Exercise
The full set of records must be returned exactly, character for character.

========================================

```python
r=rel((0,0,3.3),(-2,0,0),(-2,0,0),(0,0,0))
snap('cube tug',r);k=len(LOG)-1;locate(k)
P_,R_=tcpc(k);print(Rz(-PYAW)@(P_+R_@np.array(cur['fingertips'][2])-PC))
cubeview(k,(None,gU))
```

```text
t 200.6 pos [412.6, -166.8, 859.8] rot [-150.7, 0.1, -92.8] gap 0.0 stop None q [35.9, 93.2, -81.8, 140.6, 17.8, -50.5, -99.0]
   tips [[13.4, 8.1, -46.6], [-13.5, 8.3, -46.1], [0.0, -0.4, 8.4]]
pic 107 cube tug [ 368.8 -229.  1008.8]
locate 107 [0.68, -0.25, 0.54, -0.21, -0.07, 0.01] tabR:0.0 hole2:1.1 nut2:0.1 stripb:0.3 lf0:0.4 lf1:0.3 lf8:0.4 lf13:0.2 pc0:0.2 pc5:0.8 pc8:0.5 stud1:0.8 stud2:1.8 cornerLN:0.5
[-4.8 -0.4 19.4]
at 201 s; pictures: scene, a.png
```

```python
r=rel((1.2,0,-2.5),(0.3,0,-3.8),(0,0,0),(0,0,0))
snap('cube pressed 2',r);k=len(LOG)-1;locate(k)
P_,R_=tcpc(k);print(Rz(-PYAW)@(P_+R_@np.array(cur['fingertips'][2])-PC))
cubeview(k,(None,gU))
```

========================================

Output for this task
```python
r=rel((0,0,3.3),(-2,0,0),(-2,0,0),(0,0,0))
snap('cube tug',r);k=len(LOG)-1;locate(k)
P_,R_=tcpc(k);print(Rz(-PYAW)@(P_+R_@np.array(cur['fingertips'][2])-PC))
cubeview(k,(None,gU))
```

```text
t 200.6 pos [412.6, -166.8, 859.8] rot [-150.7, 0.1, -92.8] gap 0.0 stop None q [35.9, 93.2, -81.8, 140.6, 17.8, -50.5, -99.0]
   tips [[13.4, 8.1, -46.6], [-13.5, 8.3, -46.1], [0.0, -0.4, 8.4]]
pic 107 cube tug [ 368.8 -229.  1008.8]
locate 107 [0.68, -0.25, 0.54, -0.21, -0.07, 0.01] tabR:0.0 hole2:1.1 nut2:0.1 stripb:0.3 lf0:0.4 lf1:0.3 lf8:0.4 lf13:0.2 pc0:0.2 pc5:0.8 pc8:0.5 stud1:0.8 stud2:1.8 cornerLN:0.5
[-4.8 -0.4 19.4]
at 201 s; pictures: scene, a.png
```

```python
r=rel((1.2,0,-2.5),(0.3,0,-3.8),(0,0,0),(0,0,0))
snap('cube pressed 2',r);k=len(LOG)-1;locate(k)
P_,R_=tcpc(k);print(Rz(-PYAW)@(P_+R_@np.array(cur['fingertips'][2])-PC))
cubeview(k,(None,gU))
```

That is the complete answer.